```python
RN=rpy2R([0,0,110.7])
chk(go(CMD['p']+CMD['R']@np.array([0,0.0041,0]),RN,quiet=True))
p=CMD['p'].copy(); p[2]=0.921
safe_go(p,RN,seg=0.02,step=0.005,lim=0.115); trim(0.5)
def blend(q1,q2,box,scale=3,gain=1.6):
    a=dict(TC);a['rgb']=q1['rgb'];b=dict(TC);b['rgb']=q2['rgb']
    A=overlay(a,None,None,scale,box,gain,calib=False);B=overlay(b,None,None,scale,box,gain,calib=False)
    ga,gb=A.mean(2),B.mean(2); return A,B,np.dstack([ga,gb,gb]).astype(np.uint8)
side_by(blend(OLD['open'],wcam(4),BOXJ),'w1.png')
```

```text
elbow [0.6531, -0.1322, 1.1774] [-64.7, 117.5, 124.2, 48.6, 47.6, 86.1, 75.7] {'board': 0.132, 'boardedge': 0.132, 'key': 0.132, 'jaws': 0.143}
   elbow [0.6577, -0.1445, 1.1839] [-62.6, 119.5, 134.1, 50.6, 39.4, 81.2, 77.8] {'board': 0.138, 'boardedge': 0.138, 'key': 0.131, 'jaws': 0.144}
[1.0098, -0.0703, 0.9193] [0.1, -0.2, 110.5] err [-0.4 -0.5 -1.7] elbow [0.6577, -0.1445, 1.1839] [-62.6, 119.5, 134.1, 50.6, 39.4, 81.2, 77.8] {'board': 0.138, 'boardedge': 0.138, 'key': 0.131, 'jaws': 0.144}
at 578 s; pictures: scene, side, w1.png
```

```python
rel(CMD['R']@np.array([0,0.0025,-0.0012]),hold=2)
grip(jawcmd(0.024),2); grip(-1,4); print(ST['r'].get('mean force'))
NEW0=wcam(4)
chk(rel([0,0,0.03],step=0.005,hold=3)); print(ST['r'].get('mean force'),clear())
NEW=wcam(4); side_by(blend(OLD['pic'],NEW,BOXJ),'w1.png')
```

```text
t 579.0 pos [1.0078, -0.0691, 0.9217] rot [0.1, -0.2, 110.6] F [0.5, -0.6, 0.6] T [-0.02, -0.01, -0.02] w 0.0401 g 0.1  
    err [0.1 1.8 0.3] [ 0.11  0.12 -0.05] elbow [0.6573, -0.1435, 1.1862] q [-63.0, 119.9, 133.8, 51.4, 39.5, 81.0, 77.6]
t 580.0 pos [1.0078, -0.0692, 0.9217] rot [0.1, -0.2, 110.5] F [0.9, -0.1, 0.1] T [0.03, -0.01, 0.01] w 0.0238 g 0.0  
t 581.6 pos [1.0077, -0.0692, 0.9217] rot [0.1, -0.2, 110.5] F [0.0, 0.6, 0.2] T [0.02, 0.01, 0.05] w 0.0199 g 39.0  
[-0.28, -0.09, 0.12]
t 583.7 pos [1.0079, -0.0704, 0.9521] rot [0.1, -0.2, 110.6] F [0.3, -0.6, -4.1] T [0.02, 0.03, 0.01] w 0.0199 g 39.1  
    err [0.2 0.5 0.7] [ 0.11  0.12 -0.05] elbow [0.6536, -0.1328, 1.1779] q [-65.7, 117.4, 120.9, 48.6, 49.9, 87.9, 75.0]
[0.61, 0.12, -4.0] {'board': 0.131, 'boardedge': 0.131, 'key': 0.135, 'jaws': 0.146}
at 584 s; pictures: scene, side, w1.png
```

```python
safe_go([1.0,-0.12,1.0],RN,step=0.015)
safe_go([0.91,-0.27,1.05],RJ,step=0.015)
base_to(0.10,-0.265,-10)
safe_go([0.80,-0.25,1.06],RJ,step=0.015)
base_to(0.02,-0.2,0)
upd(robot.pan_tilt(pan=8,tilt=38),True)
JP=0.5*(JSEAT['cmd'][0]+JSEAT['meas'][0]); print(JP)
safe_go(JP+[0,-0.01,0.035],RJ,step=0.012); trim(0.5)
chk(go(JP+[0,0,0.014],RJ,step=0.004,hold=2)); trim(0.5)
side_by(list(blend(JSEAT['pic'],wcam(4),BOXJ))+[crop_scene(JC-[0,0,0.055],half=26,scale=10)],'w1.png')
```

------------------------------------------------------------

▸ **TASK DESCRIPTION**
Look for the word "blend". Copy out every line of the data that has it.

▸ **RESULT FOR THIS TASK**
def blend(q1,q2,box,scale=3,gain=1.6):
side_by(blend(OLD['open'],wcam(4),BOXJ),'w1.png')
NEW=wcam(4); side_by(blend(OLD['pic'],NEW,BOXJ),'w1.png')
side_by(list(blend(JSEAT['pic'],wcam(4),BOXJ))+[crop_scene(JC-[0,0,0.055],half=26,scale=10)],'w1.png')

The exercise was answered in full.